Designer bettas—new types with high price tags—are becoming very popular, Richmond added.

Shrimp and How to Market Them
"We usually will have 10 to 15 different shrimp available each week at $1 or less,” said Harold Cheng, owner of Always Quality Aquatics in Los Angeles. "We also have some of the newest varieties for a little more.”

Most stores have found that the best way to market shrimp is to display them in small tanks right at the checkout counter. Here’s what they had to say about what sells best in their stores.

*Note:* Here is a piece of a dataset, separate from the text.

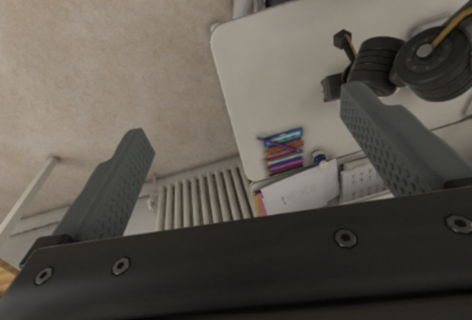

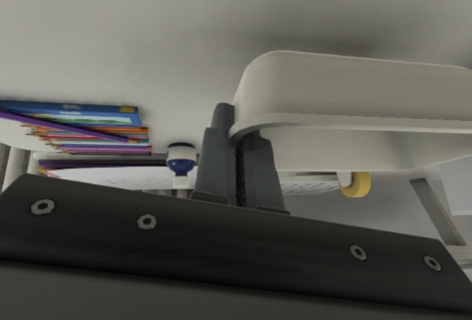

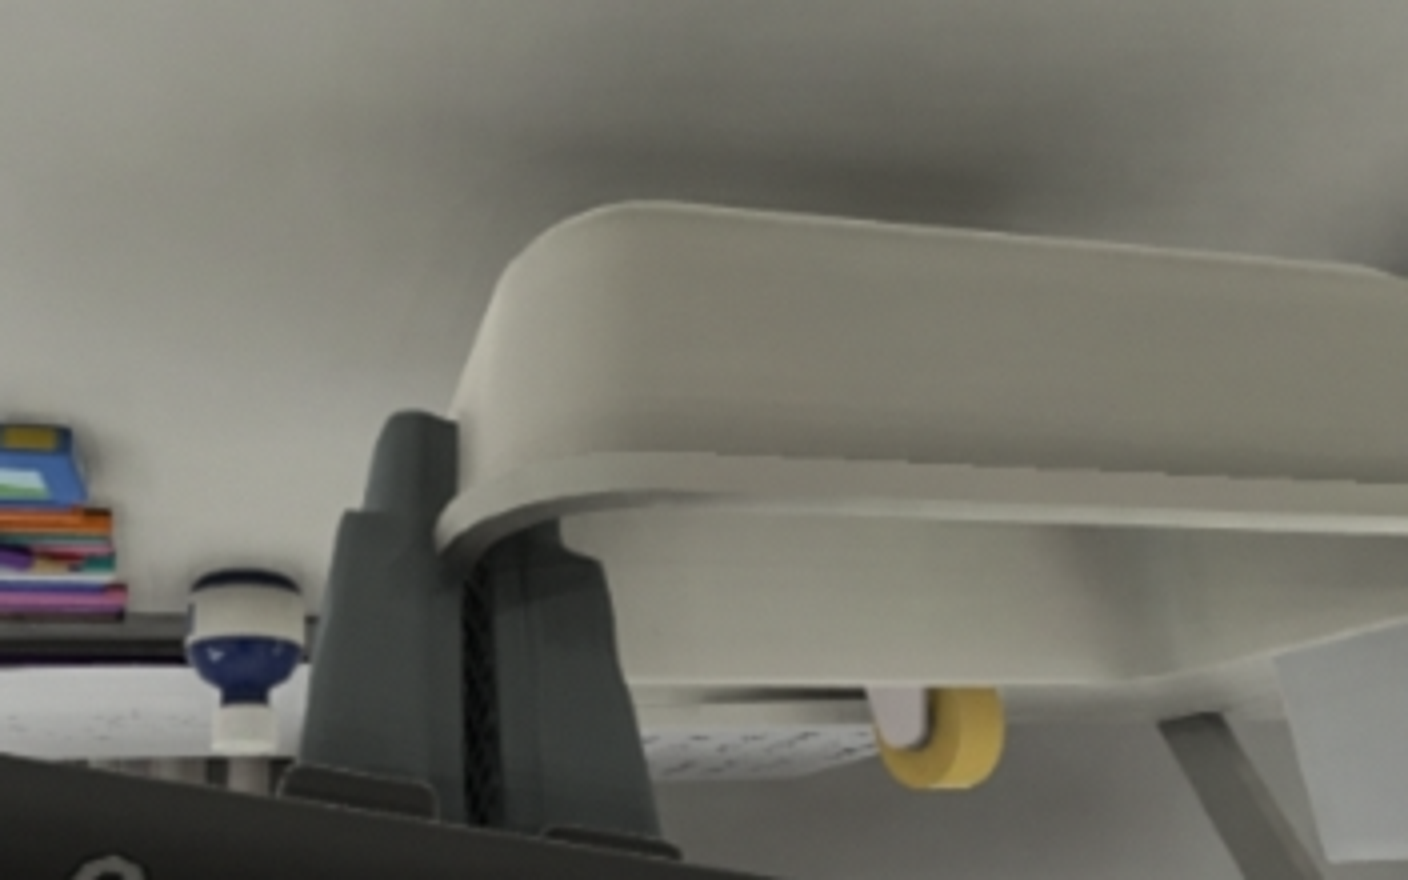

"My shrimp sales are growing by leaps and bounds. I try to carry a good variety, including flowers, Amanos, orange, fire red, red cherry and yellows.”—Steve Richmond, owner of Lovely Pets in Quincy, Mass.

"Our best-sellers are Amanos, cherry reds, red fires and yellows.”—Brett  Varnum, co-owner of Laconia Pet Center in Laconia, N.H.

"Crystal reds, cherry reds—anything that is red at a good price point—that’s what sells for us.”—Brent Mills, owner of Aquatica in Montreal

"We sell a lot of crowntails, half moons and ‘dumbo angel wing’ bettas at prices ranging from $10 to $15,” said Varnum of Laconia Pet Center. "We also sell nano tanks for bettas that include a small heater; bettas are not really happy at ‘room temperature.’”

New From the Breeders
The problem of new fish coming in from the wild and being very popular but not being very available is usually solved by commercial fish breeders, primarily in the Far East and Florida, industry insiders said.
 
"We’ve also had several fish species that traditionally have been sourced from the wild or from farms in the Far East move to Florida production, which is exciting,” said Tuccinardi. "Some notable examples include the red-spotted or ‘super red’ gold severum and the black ghost knifefish.”

Another example is the roseline shark/Dennison’s barb. When this fish first hit the hobby, demand was incredible, and rumors began that the source in India was exhausted. Not only was the rumor false, but breeders, especially in Singapore, soon began producing fish commercially. Another fish once considered "difficult” but now available in many varieties is the discus.

"We have found that there are two keys to selling and shipping good discus,” said Cheng of Always Quality Aquatics. "We don’t ship the smaller sizes, and we ship each discus individually bagged. This has made a huge difference for the retail stores and distributors that are our customers.”

As new and rare fish from the wild are introduced into the hobby, breeders strive to improve the colors and hardiness of the fish.

"Blue variants seem to be very popular,” said Arjan De-Zwart, vice president of Ruinemans Aquarium Inc., a large importer and distributor in Miami. "Just take a look—electric blue rams, blue dempseys, electric blue Acaras—the hobbyists are telling us what they like.”

"The most impressive fish for us in 2013 has been without a doubt the electric blue Acara,” Tuccinardi said. "We were the first to import these into the U.S. this past summer, and the reception has been overwhelmingly positive.”

Small versions of larger fish are being introduced and are enjoying considerable popularity.

"Even though they are a little pricey for the size of the fish,” said Varnum of Laconia Pet Center, "the small freshwater pipefish and the dwarf pea puffers are becoming very popular.”

The appeal of nano tanks continues to be very strong; one reason is because there is now a good selection of small fish available, he added.

"As it stands, I would estimate 90 to 95 percent of all freshwater fish in the trade are now commercially raised,” Tuccinardi said. "We are at an interesting juncture where we find ourselves as an importer looking at wild fisheries in a different light than was the case a decade ago. We’re now making a more conscious effort to support some of these fisheries, even if we don’t ‘need’ the fish in a sense. There’s a growing realization that should some of these artisanal, low-volume ornamental fisheries collapse due to lack of demand, the communities which the fisheries support will be forced to turn to other (often much more destructive) means to make a living.”